The A/D lines shown below track advancing securities minus declining securities. All things being equal, it is better when the A/D line can make new highs in relative close proximity to the stock market. If we compare the readings 69 days after the stock market bottomed, the A/D had failed to print a higher high in both 2010 and 2011. In 2015, the A/D line recently made a higher high, meaning you can make an argument that broad market breadth is stronger in 2015 relative to both 2010 and 2011. The question being answered in the charts below is recent new high?.


How About Bear Markets?

The S&P 500 hit its 2015 high on May 20 or 201 calendar days ago. Therefore, we can compare 2015 breadth to breadth 201 days after the stock market peaked in 2007. Those who have studied markets know that a low percentage of stocks remain above their 200-day moving average in a bear market. The first chart below shows the percentage of S&P 500 stocks above their 200-day moving average 201 days after the October 11, 2007 peak in the S&P 500. The second chart shows the same breadth indicator 201 days after stocks peaked in 2015. As you can see, 2015 looks better than 2007-2008.


Round Two: 2007-2008 vs. 2015

We noted earlier that all things being equal a market is healthier when the A/D Line can make new highs in close proximity to highs in the stock market. In 2007-2008, 201 days after the bear market started, the A/D Line was making a series of lower highs and lower lows (a bearish trend). If we look at the A/D Line 201 days after the May 20, 2015 high in stocks, we see improvement in the form of higher highs after the stock market bottomed in late September. It is fair to say the 2015 chart looks better than the 2007-2008 chart.

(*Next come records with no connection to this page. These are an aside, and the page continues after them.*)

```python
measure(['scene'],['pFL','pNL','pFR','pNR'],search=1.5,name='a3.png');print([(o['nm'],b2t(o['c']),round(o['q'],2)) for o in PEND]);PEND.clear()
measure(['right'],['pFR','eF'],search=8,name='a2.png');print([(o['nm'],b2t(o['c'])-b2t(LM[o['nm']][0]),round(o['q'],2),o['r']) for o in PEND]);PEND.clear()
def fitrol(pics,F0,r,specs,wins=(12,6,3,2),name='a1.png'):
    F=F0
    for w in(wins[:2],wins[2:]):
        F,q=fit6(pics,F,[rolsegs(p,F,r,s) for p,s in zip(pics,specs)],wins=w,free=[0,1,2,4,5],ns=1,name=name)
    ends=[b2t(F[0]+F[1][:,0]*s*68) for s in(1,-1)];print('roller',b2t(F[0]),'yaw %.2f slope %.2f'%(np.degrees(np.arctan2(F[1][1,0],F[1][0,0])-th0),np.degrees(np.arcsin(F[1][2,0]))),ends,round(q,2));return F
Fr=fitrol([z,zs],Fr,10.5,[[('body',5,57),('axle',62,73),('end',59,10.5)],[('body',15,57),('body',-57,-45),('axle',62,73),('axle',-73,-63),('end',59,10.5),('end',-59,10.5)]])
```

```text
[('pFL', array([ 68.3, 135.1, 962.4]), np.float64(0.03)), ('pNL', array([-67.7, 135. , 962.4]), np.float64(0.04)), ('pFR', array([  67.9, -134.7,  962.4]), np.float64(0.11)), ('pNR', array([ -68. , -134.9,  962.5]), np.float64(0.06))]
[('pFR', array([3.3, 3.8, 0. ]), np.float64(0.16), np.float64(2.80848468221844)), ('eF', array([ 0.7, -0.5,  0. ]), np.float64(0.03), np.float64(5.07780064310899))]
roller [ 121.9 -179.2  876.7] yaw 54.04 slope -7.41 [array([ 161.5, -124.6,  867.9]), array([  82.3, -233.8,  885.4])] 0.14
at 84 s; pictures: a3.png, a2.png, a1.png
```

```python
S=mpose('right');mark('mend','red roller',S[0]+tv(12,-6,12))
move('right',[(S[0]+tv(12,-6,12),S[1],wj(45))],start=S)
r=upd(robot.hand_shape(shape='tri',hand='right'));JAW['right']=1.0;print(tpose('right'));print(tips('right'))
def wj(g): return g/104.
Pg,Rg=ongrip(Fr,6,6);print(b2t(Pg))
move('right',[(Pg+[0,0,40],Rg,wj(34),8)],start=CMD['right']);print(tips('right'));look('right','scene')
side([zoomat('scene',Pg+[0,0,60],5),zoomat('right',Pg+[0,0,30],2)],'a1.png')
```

Moral Of The Story - No Firm Conclusions Yet Using Breadth

  1. Market breadth as of December 7, 2015 does not look significantly different than similar periods after the S&P 500 bottomed in 2010 and 2011.
  2. In some cases, market breadth in 2015 looks better than at similar points in 2010 and 2011.
  3. The percentage of S&P 500 stocks above their 200-day moving average looks better in 2015 relative to a similar point after the October 2007 peak.
  4. The jury is still out in terms of using market breadth in the correction vs. bear market debate. If breadth improves, the correction case will get stronger. If breadth deteriorates significantly, the bear market case will improve.